At a glance, one can be forgiven for thinking this is another version of the Lange 1 Perpetual Calendar Tourbillon. It is, however, a completely new model that distills the design to focus on a fascinating perpetual calendar, without the added complexity and cost of a tourbillon.
In typical Lange style, there were no shortcuts taken: the watch is powered by a new(ish) movement, rather than the same calibre minus the tourbillon. The removal of the tourbillon makes it more accessible, but the new watch is still a hefty €98,000 with the grey dial (and a bit more for the pink gold). At the same time, it might dilute the status of the pricier, flagship tourbillon variant.
Nevertheless, the Lange 1 Perpetual Calendar is intrinsically an exemplary perpetual calendar – in both construction and design – especially the pink gold dial (or “salmon”) being a trendy colour that would likely be the more popular choice.
An upgraded moonphase
The dial is the classic Lange 1 layout, with the off centre sub-dial for time, balanced by the big date and moon phase. The big date at 10 o’clock indicates this is an automatic movement, as a manual-wind Lange 1 has the date at two o’clock.

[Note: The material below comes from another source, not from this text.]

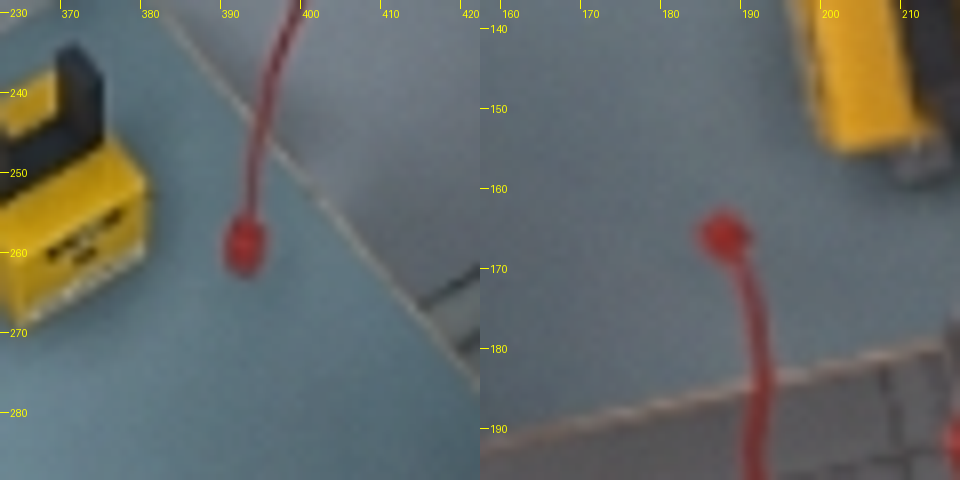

Most important is the unconventional perpetual calendar, which instantaneously changes around midnight. Instead of the typical sub-dial, the months are indicated via a ring around the entire dial, and read via a small gold pointer at six o’clock.

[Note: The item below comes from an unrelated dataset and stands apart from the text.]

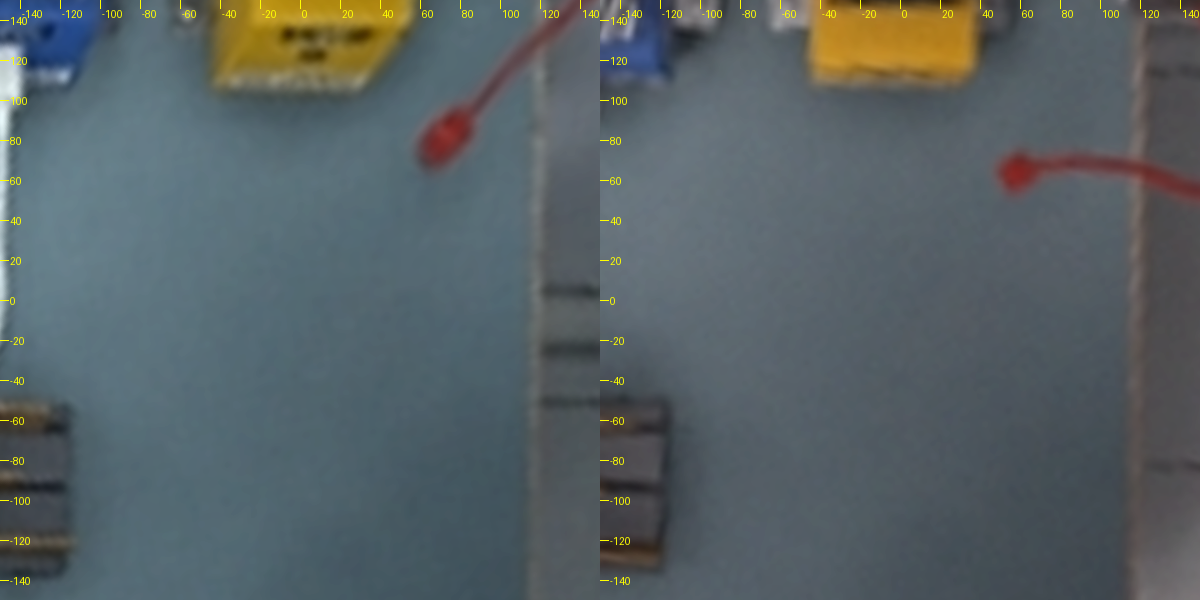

The layout isn’t new, being it is identical to its predecessor, but there are two distinct differences visible.
Most importantly, the day-night indicator is now integrated into the moon phase – a complication borrowed from the 2017 Lange 1 Moon Phase. Here the moon and disc are separate, with the disc changing colour to indicate the time of day.
While not the first brand to use such a display, Lange’s implementation of the concept is arguably the best, with the metallic blue disc behind the moon phase executed in a graduated colour to represent night and day.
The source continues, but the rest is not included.